Kim, who has been unusually candid about the “worst ever” challenges facing North Korea, appears to be using anti-Covid measures – with strict limits on people’s movements – to strengthen his grip on power, amid concern inside the regime that a prolonged economic crisis could cause a breakdown in social order.

“Kim Jong-un promised the North Korean people in 2012 that they would never have to tighten their belts again,” said Leonid Petrov, a North Korea expert and senior lecturer at the International College of Management, Sydney.

“Obviously, nobody could envisage that a global pandemic would compound international sanctions, so the assumption that the ‘arduous march’ is coming back is designed to mobilise party members to work harder to prevent disaster.”

Gaining an accurate picture of conditions in the country has been made more difficult by the departure of large number of diplomatic staff and aid workers during the pandemic.

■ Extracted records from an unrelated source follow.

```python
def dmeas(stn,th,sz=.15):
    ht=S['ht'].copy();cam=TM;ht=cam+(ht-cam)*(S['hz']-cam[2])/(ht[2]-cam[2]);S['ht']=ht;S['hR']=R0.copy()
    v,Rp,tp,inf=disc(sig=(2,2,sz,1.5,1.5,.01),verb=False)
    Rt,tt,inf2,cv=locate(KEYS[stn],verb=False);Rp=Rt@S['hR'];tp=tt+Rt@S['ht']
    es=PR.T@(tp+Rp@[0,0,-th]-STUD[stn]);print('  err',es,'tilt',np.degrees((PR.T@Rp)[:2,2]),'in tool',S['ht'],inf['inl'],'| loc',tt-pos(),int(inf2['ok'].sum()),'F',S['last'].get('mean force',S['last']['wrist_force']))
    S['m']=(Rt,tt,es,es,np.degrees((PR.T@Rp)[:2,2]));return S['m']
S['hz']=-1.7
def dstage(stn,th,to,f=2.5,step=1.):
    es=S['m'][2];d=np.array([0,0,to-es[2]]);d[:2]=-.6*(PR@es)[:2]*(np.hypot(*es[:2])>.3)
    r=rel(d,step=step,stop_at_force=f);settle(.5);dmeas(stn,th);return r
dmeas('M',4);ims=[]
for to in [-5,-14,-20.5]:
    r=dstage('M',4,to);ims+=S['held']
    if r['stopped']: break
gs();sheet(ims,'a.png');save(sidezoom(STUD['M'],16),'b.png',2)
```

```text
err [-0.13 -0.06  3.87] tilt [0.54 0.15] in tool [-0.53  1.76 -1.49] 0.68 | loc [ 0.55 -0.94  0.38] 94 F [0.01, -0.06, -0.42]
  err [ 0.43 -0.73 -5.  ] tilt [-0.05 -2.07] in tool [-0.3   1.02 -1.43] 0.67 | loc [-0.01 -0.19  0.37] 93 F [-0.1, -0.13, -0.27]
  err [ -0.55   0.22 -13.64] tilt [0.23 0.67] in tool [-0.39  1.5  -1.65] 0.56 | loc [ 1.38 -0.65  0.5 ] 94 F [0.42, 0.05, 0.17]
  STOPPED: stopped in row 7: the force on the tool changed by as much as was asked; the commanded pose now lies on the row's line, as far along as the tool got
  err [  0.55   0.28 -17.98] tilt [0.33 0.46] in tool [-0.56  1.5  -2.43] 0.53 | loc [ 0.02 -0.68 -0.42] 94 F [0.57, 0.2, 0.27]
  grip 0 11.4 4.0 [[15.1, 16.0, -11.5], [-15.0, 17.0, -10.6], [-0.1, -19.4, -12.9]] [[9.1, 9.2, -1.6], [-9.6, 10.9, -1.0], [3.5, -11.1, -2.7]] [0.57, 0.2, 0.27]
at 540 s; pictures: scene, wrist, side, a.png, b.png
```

North Korea continues to report that it has not identified a single case of Covid-19, but US and South Korean officials have cast doubt on those claims.

Russia’s ambassador to Pyongyang, Alexander Matsegora – one of the few diplomats still in the country – said in April that life in North Korea was “difficult”, but that there were no signs of a repeat of the 1990s famine.

“Thank God, it is a long way from the ‘arduous march’, and I hope it will never come to that,” he told Russia’s Tass news agency. “The most important thing is that there is no famine in the country today.”

Kim’s reference to the famine was an ideological call to arms rather than a serious prediction of impending disaster, said Leif-Eric Easley, an associate professor of international studies at Ewha University in Seoul.

“He was not crying ‘famine’, but rather demanding national unity for increasing domestic production,” Easley said. “Kim is also using North Korea’s self-imposed Covid isolation to clean house of foreign influences he considers subversive to his rule.”

There are signs that North Korea is trying to rebuild its economic lifeline with China – its main ally and aid donor – including the resumption of a cross-border cargo train service and the construction of quarantine facilities that would allow supplies to be brought in by truck.

China is keen to avoid economic collapse in the North in case it triggers a humanitarian crisis and political turmoil that could end in the peninsula being controlled by South Korea and the US. “China and Russia cannot afford to lose North Korea to the US and its allies in the region,” Petrov said.